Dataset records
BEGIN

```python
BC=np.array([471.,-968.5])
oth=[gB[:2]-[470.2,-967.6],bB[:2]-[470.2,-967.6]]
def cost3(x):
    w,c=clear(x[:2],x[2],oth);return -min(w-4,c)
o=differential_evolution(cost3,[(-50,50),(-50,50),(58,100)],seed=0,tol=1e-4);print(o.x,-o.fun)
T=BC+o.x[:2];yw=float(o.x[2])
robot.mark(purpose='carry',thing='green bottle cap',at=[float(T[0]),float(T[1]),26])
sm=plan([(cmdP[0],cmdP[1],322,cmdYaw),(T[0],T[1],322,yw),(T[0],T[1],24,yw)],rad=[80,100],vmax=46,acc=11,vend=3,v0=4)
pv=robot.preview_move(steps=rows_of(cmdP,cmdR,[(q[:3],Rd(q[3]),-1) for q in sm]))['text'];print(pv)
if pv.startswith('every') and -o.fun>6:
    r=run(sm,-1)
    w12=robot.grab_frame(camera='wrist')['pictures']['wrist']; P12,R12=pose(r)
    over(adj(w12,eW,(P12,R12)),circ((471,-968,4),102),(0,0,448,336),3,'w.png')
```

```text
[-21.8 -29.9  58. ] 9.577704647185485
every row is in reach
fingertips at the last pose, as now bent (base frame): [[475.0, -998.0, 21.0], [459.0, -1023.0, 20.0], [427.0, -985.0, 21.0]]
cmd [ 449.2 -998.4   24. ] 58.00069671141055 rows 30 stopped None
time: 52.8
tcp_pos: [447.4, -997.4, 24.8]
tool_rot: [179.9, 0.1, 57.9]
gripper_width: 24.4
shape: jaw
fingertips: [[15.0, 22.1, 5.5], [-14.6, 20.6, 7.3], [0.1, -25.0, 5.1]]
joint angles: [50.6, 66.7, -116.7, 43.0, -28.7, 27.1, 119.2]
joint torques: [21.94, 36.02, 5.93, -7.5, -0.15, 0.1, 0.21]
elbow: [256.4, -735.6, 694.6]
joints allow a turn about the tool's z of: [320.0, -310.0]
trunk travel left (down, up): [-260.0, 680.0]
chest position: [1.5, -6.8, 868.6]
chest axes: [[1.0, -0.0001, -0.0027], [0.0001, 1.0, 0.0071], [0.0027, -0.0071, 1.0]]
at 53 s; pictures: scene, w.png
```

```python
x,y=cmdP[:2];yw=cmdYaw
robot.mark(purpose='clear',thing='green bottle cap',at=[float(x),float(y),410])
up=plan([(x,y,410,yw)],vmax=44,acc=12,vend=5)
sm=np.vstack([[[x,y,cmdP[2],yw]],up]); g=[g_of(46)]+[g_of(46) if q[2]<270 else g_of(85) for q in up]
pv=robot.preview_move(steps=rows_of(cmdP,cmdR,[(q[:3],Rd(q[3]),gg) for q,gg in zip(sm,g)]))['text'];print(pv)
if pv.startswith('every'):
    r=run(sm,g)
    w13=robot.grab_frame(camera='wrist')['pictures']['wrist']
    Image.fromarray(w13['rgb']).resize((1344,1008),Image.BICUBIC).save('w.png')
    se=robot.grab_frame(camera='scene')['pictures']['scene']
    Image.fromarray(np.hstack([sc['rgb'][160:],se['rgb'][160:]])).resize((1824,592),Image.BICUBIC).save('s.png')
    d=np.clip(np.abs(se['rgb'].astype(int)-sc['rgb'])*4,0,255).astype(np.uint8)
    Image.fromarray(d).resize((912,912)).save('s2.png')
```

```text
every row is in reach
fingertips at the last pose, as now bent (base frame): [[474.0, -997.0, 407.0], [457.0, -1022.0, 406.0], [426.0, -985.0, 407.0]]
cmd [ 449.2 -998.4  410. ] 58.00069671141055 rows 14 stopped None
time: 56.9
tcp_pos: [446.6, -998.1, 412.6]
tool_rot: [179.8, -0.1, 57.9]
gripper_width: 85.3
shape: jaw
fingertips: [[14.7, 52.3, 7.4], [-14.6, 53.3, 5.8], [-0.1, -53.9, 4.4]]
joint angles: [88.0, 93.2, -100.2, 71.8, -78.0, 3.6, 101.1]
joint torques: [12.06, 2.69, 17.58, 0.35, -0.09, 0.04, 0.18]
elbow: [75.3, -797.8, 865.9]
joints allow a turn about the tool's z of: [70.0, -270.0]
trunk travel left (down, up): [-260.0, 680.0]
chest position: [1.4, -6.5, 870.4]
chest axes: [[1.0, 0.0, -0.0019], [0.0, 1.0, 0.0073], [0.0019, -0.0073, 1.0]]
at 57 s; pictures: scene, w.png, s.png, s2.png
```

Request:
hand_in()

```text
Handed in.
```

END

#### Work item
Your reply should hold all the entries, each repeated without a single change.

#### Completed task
```python
BC=np.array([471.,-968.5])
oth=[gB[:2]-[470.2,-967.6],bB[:2]-[470.2,-967.6]]
def cost3(x):
    w,c=clear(x[:2],x[2],oth);return -min(w-4,c)
o=differential_evolution(cost3,[(-50,50),(-50,50),(58,100)],seed=0,tol=1e-4);print(o.x,-o.fun)
T=BC+o.x[:2];yw=float(o.x[2])
robot.mark(purpose='carry',thing='green bottle cap',at=[float(T[0]),float(T[1]),26])
sm=plan([(cmdP[0],cmdP[1],322,cmdYaw),(T[0],T[1],322,yw),(T[0],T[1],24,yw)],rad=[80,100],vmax=46,acc=11,vend=3,v0=4)
pv=robot.preview_move(steps=rows_of(cmdP,cmdR,[(q[:3],Rd(q[3]),-1) for q in sm]))['text'];print(pv)
if pv.startswith('every') and -o.fun>6:
    r=run(sm,-1)
    w12=robot.grab_frame(camera='wrist')['pictures']['wrist']; P12,R12=pose(r)
    over(adj(w12,eW,(P12,R12)),circ((471,-968,4),102),(0,0,448,336),3,'w.png')
```

```text
[-21.8 -29.9  58. ] 9.577704647185485
every row is in reach
fingertips at the last pose, as now bent (base frame): [[475.0, -998.0, 21.0], [459.0, -1023.0, 20.0], [427.0, -985.0, 21.0]]
cmd [ 449.2 -998.4   24. ] 58.00069671141055 rows 30 stopped None
time: 52.8
tcp_pos: [447.4, -997.4, 24.8]
tool_rot: [179.9, 0.1, 57.9]
gripper_width: 24.4
shape: jaw
fingertips: [[15.0, 22.1, 5.5], [-14.6, 20.6, 7.3], [0.1, -25.0, 5.1]]
joint angles: [50.6, 66.7, -116.7, 43.0, -28.7, 27.1, 119.2]
joint torques: [21.94, 36.02, 5.93, -7.5, -0.15, 0.1, 0.21]
elbow: [256.4, -735.6, 694.6]
joints allow a turn about the tool's z of: [320.0, -310.0]
trunk travel left (down, up): [-260.0, 680.0]
chest position: [1.5, -6.8, 868.6]
chest axes: [[1.0, -0.0001, -0.0027], [0.0001, 1.0, 0.0071], [0.0027, -0.0071, 1.0]]
at 53 s; pictures: scene, w.png
```

```python
x,y=cmdP[:2];yw=cmdYaw
robot.mark(purpose='clear',thing='green bottle cap',at=[float(x),float(y),410])
up=plan([(x,y,410,yw)],vmax=44,acc=12,vend=5)
sm=np.vstack([[[x,y,cmdP[2],yw]],up]); g=[g_of(46)]+[g_of(46) if q[2]<270 else g_of(85) for q in up]
pv=robot.preview_move(steps=rows_of(cmdP,cmdR,[(q[:3],Rd(q[3]),gg) for q,gg in zip(sm,g)]))['text'];print(pv)
if pv.startswith('every'):
    r=run(sm,g)
    w13=robot.grab_frame(camera='wrist')['pictures']['wrist']
    Image.fromarray(w13['rgb']).resize((1344,1008),Image.BICUBIC).save('w.png')
    se=robot.grab_frame(camera='scene')['pictures']['scene']
    Image.fromarray(np.hstack([sc['rgb'][160:],se['rgb'][160:]])).resize((1824,592),Image.BICUBIC).save('s.png')
    d=np.clip(np.abs(se['rgb'].astype(int)-sc['rgb'])*4,0,255).astype(np.uint8)
    Image.fromarray(d).resize((912,912)).save('s2.png')
```

```text
every row is in reach
fingertips at the last pose, as now bent (base frame): [[474.0, -997.0, 407.0], [457.0, -1022.0, 406.0], [426.0, -985.0, 407.0]]
cmd [ 449.2 -998.4  410. ] 58.00069671141055 rows 14 stopped None
time: 56.9
tcp_pos: [446.6, -998.1, 412.6]
tool_rot: [179.8, -0.1, 57.9]
gripper_width: 85.3
shape: jaw
fingertips: [[14.7, 52.3, 7.4], [-14.6, 53.3, 5.8], [-0.1, -53.9, 4.4]]
joint angles: [88.0, 93.2, -100.2, 71.8, -78.0, 3.6, 101.1]
joint torques: [12.06, 2.69, 17.58, 0.35, -0.09, 0.04, 0.18]
elbow: [75.3, -797.8, 865.9]
joints allow a turn about the tool's z of: [70.0, -270.0]
trunk travel left (down, up): [-260.0, 680.0]
chest position: [1.4, -6.5, 870.4]
chest axes: [[1.0, 0.0, -0.0019], [0.0, 1.0, 0.0073], [0.0019, -0.0073, 1.0]]
at 57 s; pictures: scene, w.png, s.png, s2.png
```

Request:
hand_in()

```text
Handed in.
```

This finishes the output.